I am a words person. I tell new acquaintances, "I'm very bad with faces and names, but if you tell me your story, I'll never forget it." My work on Polish-Jewish relations revolves around films, texts, jokes, slurs, and other cultural products constructed, primarily, of words.

There are of course Jews living in Kazimierz, in Krakow, and in Poland today, but the majority of Krakow's pre-World War Two Jewish population was murdered by the Nazis. Material culture remains: private residences in which Jewish families lived, schools, community centers, several synagogues, and cemeteries.

Prof. Orla-Bukowska brought this material culture to life; she drew forth words, ideas, and people from the stones. If you are interested in Polish-Jewish relations, you owe it to yourself to discover the published work of Annamaria Orla-Bukowska.

As "Bieganski" shows, even texts that are meant to represent the highest level of truth – university press, peer-reviewed publications – often tell a false narrative: all Jews in Poland lived always in poverty, fear, and trembling; all Polish Catholics were all-powerful and all-hateful pogromists; given teleology, the Holocaust was inevitable.

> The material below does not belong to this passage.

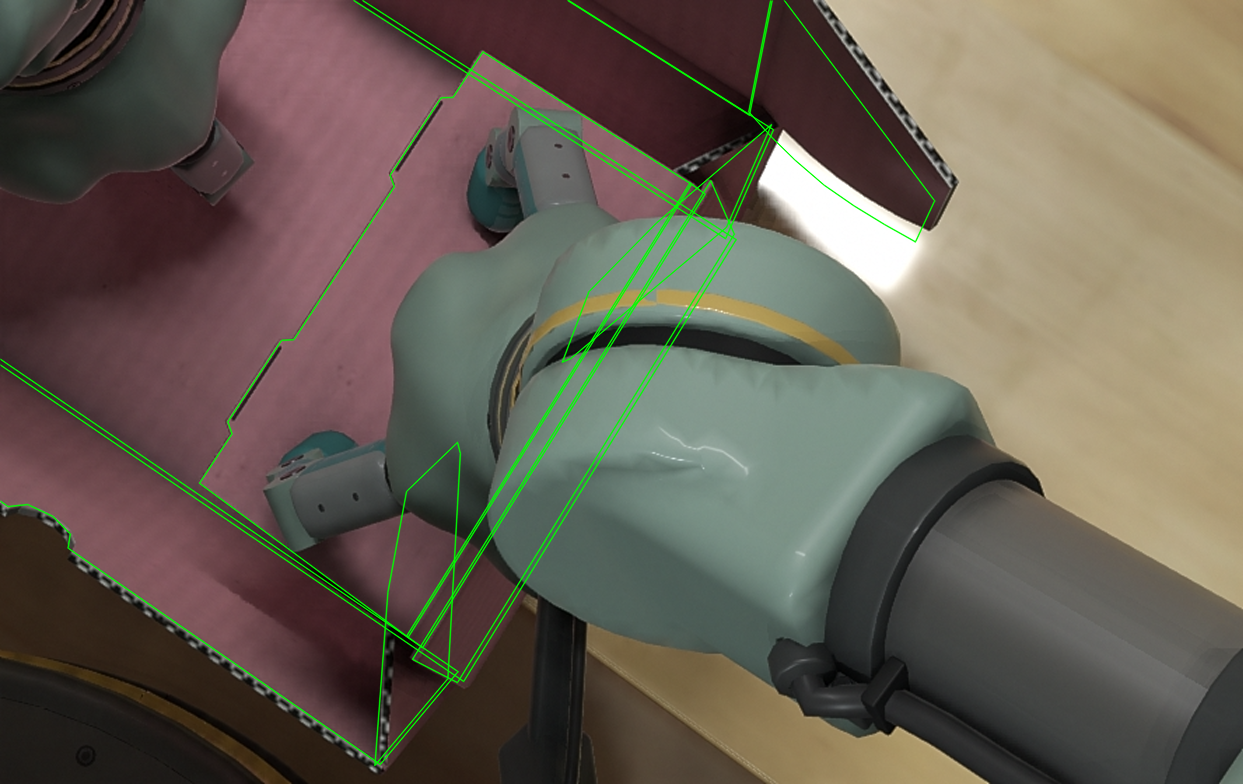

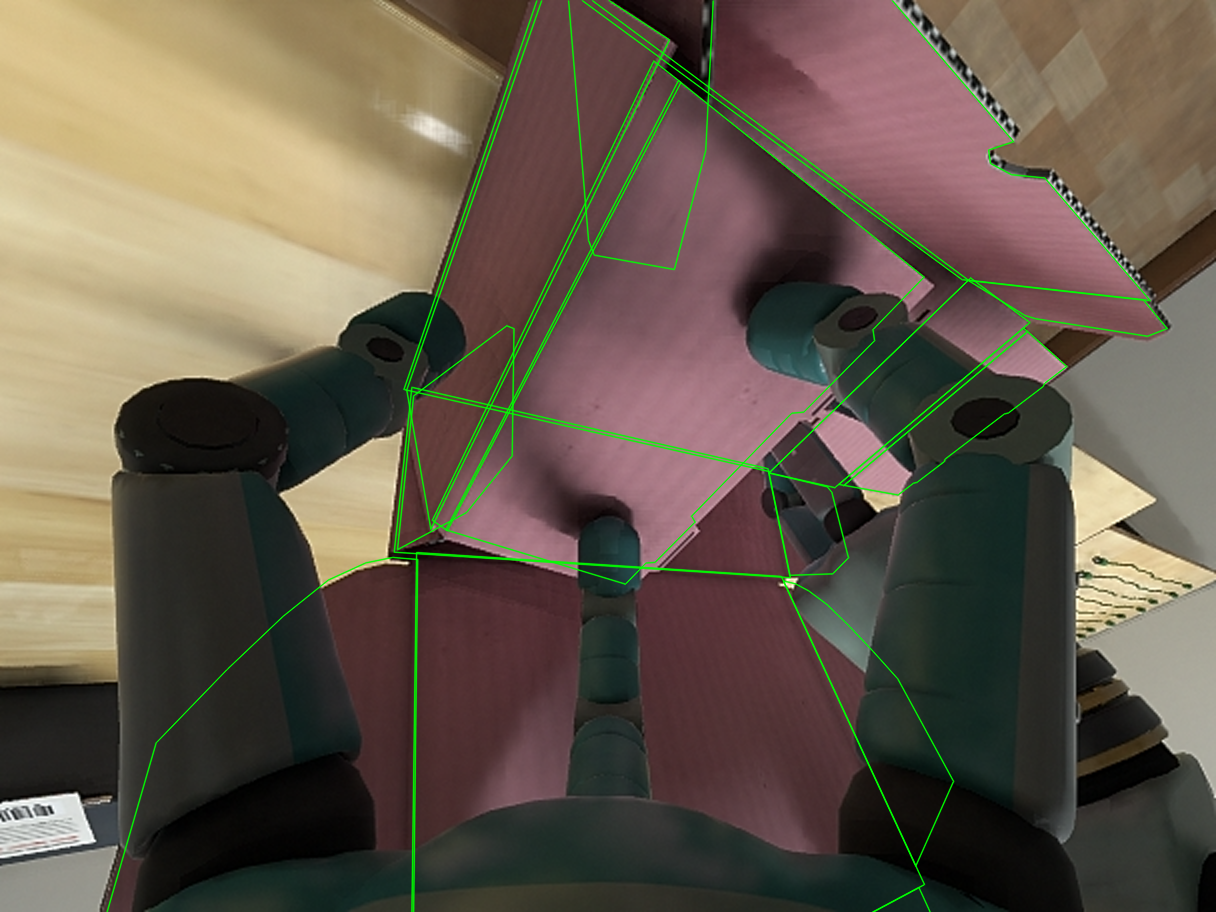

The work of Annamaria Orla-Bukowska brings to light a different reality. In fact, as many scholars demonstrate, many Jews were able to feel secure, prosperous, and stable in Poland for a long time. While maintaining their own cultural traditions and religious beliefs, many Polish Catholics and Polish Jews from all strata of society took mutually beneficial and collegial interactions as a normal part of life. The Holocaust was not, as is so often argued – as shown in “Bieganski” – the inevitable climax of the trajectory of Polish-Jewish history. It was, rather, an historic event, brought about by many factors, and it was committed, primarily, by German Nazis, fully in accord with Nazi ideology that was imported into Poland, and that had significant intellectual roots in the US.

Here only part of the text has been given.